Владимир взял ее и направился к выходу.

– До свидания. Спасибо, что не запустили в меня монитором, – подчеркнуто-вежливо сказал он и скрылся за дверью.

– Не в последний раз видимся, – недовольно буркнул себе под нос Паша и вдруг рявкнул на помощника: – Саш, да открой ты пошире окно! Не чувствуешь, какая вонь?

– Чувствую, но я, знаешь ли, привык: у меня дед больные суставы такой же гадостью мажет. Говорит, очень помогает. Так что Строгов, Паша, не врет: рука у него, похоже, и вправду серьезно болит, раз он из-за нее такую вонь терпит. И дырокол ты разбил зря...

Саша подошел к стене, нагнулся и поднял с пола треснувший в двух местах канцелярский предмет.

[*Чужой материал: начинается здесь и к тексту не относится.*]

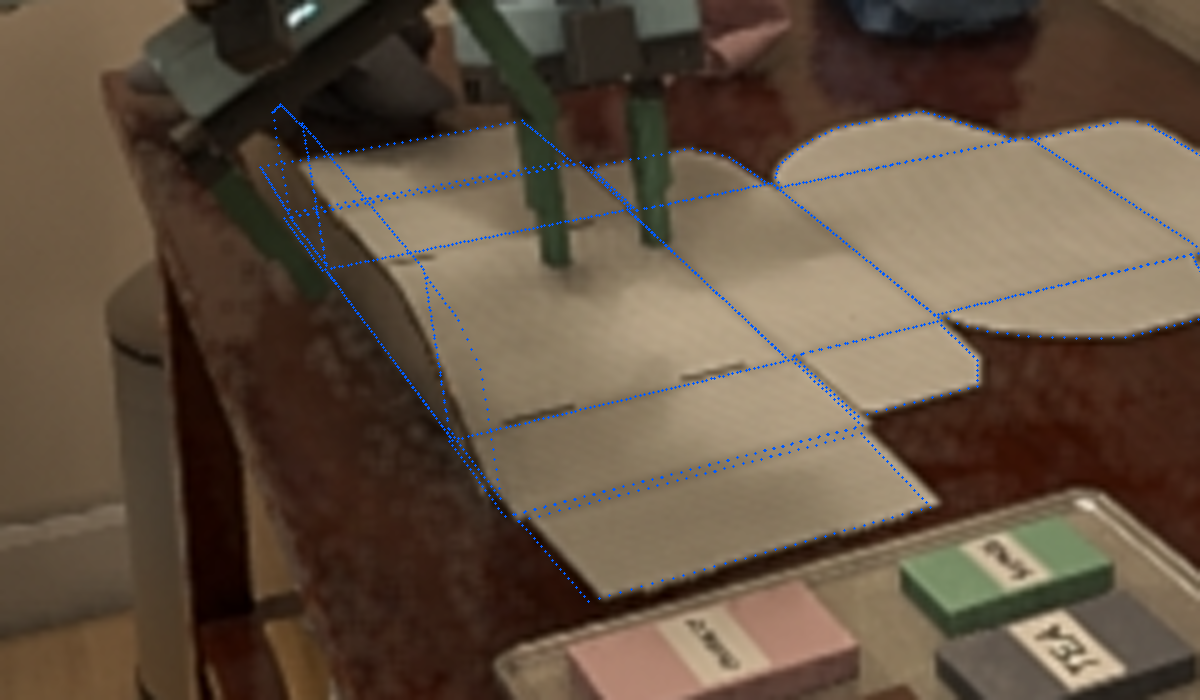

– Да черт с ним, с дыроколом. Зато я проверил эту версию с друзьями... Но ты слышал, что сказал Строгов? Угорцев младший погиб, он сам это видел, так что в этом вопросе ошибки быть не может. А насчет мистики... Знаешь, Саша, что я сейчас вспомнил? У меня в позапрошлом году дело одно интересное было... Ну очень интересное! Тебя тогда со мной еще не было... Пришла ко мне одна дамочка и слезно умоляет: помогите, мол, погибаю! В каком, говорю, смысле погибаете? Она: в самом прямом, убивают меня! И делают это так тонко и изощренно, что не подкопаешься. Мы, говорит, с дочкой умрем, а убийц даже не посадят. Я начинаю ее выспрашивать, а она рассказывает: я, говорит, живу в коммуналке, и соседка моя, колдунья, порчу на меня навела, тварь этакая. Я, говорит, третий месяц болею, сил нет. Чем дальше, тем мне хуже. Вот ничего конкретно не болит, а общее состояние такое, что еле ноги передвигаю. Чувствую, умру скоро. Уже и к бабке, говорит, ездила, порчу снимала, два дня хорошо было, а потом опять все вернулось...

Я ее спрашиваю: а к врачу-то обращались? С плохим самочувствием вообще-то к врачу ходят. Она говорит, да, мол, обращалась, и не к одному. Но врачи ничего не находят, хотя подтверждают, что выглядит она действительно, того... Похудела, осунулась, спит плохо, аппетита нет, и, кажется, еще тошнило ее. Я эту дамочку сначала даже за сумасшедшую принял: бабки, порча, соседка-колдунья... Чушь собачья! Мистика... Прямо вот соседка посмотрела на нее пристальным взглядом, та и заболела! А потом я заинтересовался: что же там у них произошло? Пошел к этой больной дамочке домой. Оказалось, она жила с тринадцатилетней дочкой, и девочка тоже чувствовала себя плохо, эта тетка даже справку из детской поликлиники мне показала.